Les Anciens de Saint-Yves, morts à la « Grande Guerre ». (2ème Partie).

Sur les 43 anciens élèves de Saint-Yves morts au champ d’honneur, nous retrouvons, dans « Le Progrès du Finistère », 25 noms avec les dates et, souvent, les conditions du décès.

Pour les 18 anciens non présents dans les colonnes, il existe quelques informations sur le site memorial-genweb.

Dans cette deuxième partie, nous nous intéressons à deux de ces anciens élèves que « Le Progrès » met particulièrement en valeur dans deux longs articles. Il s’agit de deux très brillants collégiens qui se sont vu attribuer le Prix de l’École Saint-Yves, décerné à l’élève interne qui pendant trois ans au moins s’est signalé par son travail, son bon esprit, sa bonne tenue...

En 1910, le prix a été attribué à Guillaume Le Doaré et en 1911, à Bertrand d’Amphernet.

Guillaume Le Doaré.

Un élève très brillant.

Les comptes-rendus des distributions de prix à l’école Saint-Yves, publiés par la Semaine Religieuse et le Progrès du Finistère, signalent les élèves les plus brillants au cours de l’année scolaire et les candidats ayant subi avec succès les épreuves du baccalauréat.

Chaque année, le nom de Guillaume Le Doaré, de Plomodiern, apparaît avec son compère Guillaume Auffret, de Pleyben.

En 1909, il est élève de première. Il se présente à la fois aux premiers baccalauréats latin-grec et latin-langues. Il décroche la mention Assez Bien aux deux séries.

En 1910, les responsables du Collège lui décernent le « Prix de l’École Saint-Yves » et cette même année, il obtient la 2ème mention au Concours de l’Institut Catholique de Paris pour l’épreuve de philosophie. Au baccalauréat de philo, il décroche la mention Assez Bien.
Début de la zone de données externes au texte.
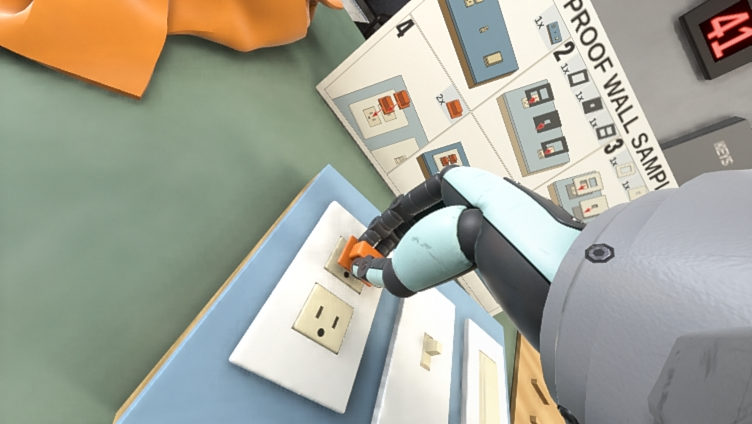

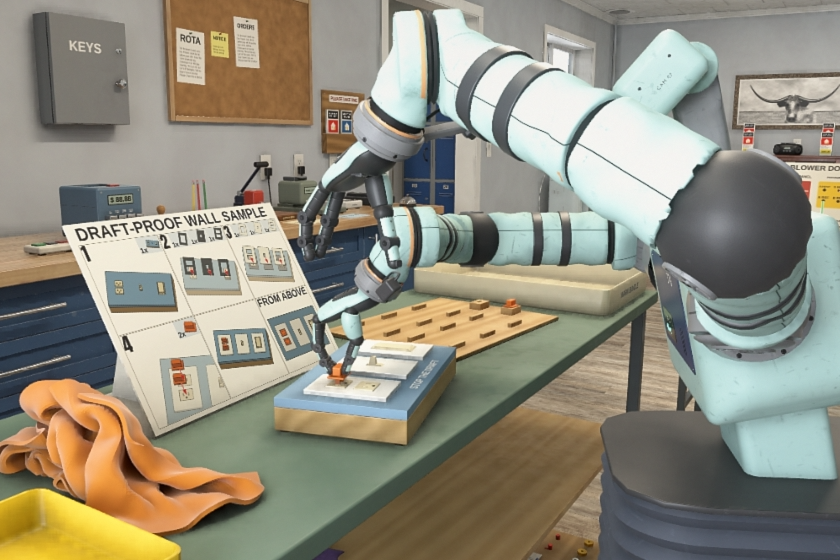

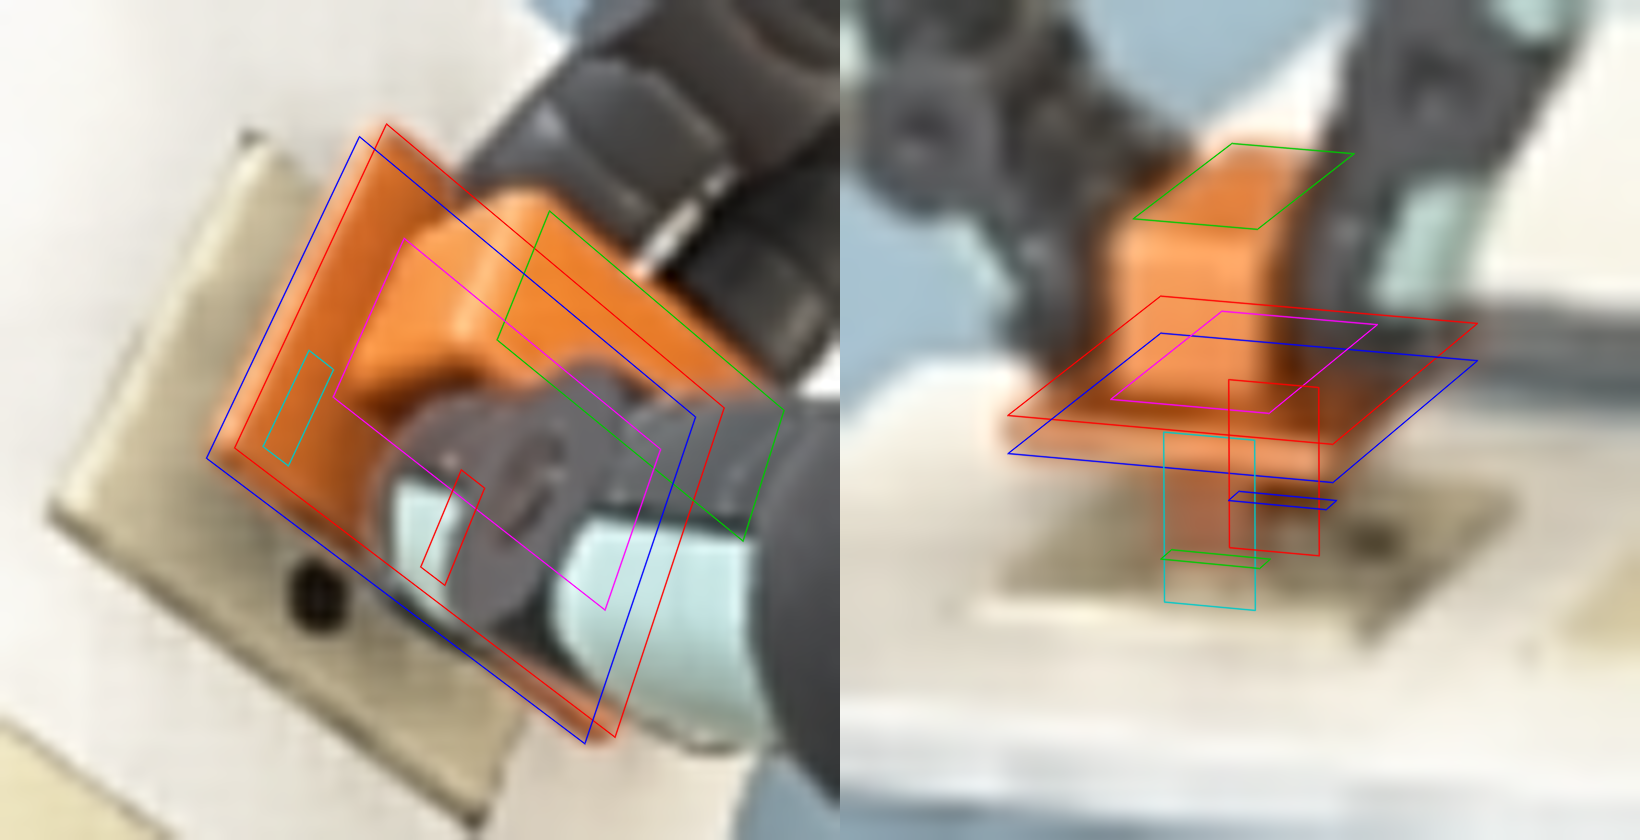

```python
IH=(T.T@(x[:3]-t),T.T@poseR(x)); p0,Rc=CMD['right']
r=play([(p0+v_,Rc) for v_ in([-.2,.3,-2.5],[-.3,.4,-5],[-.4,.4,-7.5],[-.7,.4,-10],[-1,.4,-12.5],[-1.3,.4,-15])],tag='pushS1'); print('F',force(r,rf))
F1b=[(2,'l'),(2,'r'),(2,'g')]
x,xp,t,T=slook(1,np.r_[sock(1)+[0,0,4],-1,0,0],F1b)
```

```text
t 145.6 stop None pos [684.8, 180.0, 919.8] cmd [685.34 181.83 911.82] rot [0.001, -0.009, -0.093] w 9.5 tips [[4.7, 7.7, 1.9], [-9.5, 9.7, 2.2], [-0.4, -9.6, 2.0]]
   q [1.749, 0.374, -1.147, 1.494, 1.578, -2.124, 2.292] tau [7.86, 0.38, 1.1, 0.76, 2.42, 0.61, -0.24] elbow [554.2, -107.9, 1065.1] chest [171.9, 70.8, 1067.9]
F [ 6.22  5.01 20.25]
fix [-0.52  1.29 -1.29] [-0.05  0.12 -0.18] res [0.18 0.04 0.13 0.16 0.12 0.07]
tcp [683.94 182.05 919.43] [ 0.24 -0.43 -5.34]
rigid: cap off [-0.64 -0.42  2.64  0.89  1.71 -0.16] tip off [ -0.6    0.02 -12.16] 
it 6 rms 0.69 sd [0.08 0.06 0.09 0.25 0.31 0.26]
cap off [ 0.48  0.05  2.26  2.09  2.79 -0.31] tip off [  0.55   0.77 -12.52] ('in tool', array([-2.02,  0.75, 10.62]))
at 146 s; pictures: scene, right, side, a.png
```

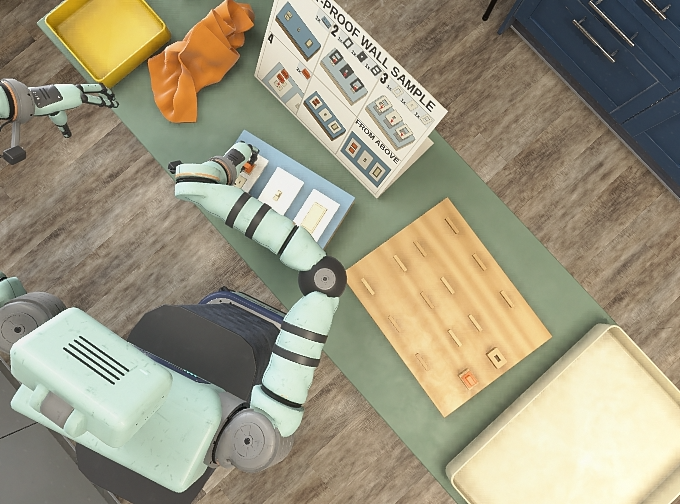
Après son Bac, Guillaume Le Doaré s’était inscrit à l’université catholique d’Angers pour suivre des études de Droit. « Et toutes les espérances que l’on fondait sur lui, il était de taille à les tenir. »

Le militant de la Jeunesse Catholique.

Guillaume Le Doaré fonde le groupe de la Jeunesse Catholique de Plomodiern. En 1913, au Congrès de Quimper de cette Jeunesse Catholique, il présente un rapport, très applaudi, sur les obligations (il n’y a pas que des droits !) des jeunes gens en matière d’études et d’action sociale (Semaine Religieuse de 1903 - p 432). Il y déclare notamment :

« Il faut agir : mais il faut réfléchir avant d’agir, pour bien agir. Les œuvres ne s’improvisent pas et leur solidité dépend des études approfondies qui ont précédé la fondation…
… L’étude n’est pas sa fin à elle-même. Elle n’est qu’un moyen. Au bout de ces obscurs travaux des veillées d’hiver, de ces pénibles enquêtes, nous voyons comme une floraison superbe, les œuvres variées et couronnées de succès que nos groupes ont fondées dans toutes les régions de la France ; œuvres solides et fécondes, toutes inspirées par l’esprit religieux, elles ont été préparées par une étude lente et ordonnée. »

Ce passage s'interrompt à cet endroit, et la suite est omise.